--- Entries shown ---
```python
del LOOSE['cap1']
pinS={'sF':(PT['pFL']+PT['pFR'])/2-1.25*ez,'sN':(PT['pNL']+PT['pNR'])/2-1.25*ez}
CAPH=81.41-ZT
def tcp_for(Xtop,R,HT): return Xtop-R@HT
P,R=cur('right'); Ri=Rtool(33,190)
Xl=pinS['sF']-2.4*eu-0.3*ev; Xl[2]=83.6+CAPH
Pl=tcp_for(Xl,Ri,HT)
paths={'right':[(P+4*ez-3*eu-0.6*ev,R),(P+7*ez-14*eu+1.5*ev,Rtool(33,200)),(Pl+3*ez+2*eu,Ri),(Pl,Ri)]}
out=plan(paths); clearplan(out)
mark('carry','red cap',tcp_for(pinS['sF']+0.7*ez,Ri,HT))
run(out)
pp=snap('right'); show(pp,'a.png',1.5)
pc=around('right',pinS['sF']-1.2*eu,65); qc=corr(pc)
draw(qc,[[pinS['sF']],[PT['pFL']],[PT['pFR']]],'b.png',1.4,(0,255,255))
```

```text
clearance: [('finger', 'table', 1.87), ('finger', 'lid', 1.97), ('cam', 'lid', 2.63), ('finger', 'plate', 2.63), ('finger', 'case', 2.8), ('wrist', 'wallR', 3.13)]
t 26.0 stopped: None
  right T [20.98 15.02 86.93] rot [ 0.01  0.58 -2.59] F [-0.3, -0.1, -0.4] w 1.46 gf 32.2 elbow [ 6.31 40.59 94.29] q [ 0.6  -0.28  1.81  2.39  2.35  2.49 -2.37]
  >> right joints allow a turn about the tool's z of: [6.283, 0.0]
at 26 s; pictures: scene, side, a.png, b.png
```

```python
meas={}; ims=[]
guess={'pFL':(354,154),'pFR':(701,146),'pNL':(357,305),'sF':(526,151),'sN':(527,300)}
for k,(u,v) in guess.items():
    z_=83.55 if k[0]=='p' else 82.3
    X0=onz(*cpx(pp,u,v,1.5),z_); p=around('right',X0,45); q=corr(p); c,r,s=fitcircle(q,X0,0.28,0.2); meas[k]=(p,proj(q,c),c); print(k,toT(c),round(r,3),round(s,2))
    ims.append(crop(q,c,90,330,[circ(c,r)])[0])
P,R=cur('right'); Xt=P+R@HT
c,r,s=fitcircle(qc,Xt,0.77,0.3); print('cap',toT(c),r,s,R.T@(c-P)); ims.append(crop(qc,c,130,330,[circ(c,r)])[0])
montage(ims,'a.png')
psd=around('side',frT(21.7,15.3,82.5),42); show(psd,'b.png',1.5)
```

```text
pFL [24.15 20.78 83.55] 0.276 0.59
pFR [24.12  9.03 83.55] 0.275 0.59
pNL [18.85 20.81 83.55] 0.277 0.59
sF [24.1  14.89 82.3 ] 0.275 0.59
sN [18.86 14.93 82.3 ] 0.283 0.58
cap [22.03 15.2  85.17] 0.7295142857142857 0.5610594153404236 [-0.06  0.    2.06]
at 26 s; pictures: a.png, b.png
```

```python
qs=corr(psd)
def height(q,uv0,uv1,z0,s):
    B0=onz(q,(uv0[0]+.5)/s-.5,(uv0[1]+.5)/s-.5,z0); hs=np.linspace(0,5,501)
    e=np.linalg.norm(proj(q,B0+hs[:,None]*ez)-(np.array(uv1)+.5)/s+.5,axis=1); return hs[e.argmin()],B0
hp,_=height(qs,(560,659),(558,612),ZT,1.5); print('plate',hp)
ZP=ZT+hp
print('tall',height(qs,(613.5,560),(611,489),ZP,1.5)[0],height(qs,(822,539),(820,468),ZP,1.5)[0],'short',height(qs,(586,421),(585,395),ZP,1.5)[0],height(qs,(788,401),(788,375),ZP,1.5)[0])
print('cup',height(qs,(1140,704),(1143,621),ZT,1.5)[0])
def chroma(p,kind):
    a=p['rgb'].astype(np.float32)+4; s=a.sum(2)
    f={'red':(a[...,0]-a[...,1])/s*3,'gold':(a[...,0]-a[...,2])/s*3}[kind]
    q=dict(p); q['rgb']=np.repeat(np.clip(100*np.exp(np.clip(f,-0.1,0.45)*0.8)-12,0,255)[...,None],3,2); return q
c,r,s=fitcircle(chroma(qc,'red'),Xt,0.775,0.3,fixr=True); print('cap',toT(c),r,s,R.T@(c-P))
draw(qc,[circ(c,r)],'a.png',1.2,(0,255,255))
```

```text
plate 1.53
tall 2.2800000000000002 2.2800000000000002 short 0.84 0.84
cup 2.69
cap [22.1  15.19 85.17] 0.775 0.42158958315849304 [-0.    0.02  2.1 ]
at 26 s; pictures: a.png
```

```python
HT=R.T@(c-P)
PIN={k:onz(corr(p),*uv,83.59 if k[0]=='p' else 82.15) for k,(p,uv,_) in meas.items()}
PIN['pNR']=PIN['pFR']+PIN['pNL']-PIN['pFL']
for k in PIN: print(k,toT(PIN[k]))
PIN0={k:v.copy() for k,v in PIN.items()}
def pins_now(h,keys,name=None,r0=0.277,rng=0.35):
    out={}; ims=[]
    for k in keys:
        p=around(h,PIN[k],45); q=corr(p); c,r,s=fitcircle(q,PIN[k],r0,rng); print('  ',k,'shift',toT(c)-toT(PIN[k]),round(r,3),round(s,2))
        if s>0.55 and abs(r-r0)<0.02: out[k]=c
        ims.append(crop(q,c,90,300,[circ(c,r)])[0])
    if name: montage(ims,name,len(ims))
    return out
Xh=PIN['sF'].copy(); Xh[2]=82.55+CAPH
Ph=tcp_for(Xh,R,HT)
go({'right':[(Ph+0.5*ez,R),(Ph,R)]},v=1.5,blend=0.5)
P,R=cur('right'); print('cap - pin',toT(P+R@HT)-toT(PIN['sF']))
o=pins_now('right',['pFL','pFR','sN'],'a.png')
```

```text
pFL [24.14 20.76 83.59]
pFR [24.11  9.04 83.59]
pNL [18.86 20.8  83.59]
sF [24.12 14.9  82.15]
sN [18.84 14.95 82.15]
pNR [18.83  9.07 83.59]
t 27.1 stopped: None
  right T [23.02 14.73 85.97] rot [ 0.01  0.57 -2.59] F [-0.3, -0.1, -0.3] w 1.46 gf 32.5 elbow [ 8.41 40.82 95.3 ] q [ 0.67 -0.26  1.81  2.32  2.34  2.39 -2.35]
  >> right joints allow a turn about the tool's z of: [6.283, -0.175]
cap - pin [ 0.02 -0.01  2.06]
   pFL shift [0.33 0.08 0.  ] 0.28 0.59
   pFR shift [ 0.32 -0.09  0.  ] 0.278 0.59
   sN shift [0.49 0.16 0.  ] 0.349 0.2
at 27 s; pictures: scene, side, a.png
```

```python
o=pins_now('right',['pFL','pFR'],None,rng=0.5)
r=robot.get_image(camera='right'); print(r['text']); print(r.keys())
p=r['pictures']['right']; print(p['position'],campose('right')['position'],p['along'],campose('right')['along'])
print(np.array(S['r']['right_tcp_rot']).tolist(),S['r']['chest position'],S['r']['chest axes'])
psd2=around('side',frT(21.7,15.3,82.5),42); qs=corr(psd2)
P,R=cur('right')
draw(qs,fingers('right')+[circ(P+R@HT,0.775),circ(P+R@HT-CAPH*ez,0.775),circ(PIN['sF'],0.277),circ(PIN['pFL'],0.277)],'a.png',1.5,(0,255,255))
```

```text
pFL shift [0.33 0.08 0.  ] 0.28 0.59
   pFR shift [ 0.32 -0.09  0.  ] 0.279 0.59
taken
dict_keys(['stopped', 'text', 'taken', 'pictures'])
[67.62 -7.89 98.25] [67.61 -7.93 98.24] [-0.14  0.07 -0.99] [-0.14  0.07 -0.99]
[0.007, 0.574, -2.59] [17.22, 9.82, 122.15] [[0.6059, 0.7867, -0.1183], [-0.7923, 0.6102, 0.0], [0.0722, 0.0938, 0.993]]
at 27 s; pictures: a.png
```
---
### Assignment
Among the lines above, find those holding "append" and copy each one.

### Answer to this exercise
    ims.append(crop(q,c,90,330,[circ(c,r)])[0])
c,r,s=fitcircle(qc,Xt,0.77,0.3); print('cap',toT(c),r,s,R.T@(c-P)); ims.append(crop(qc,c,130,330,[circ(c,r)])[0])
        ims.append(crop(q,c,90,300,[circ(c,r)])[0])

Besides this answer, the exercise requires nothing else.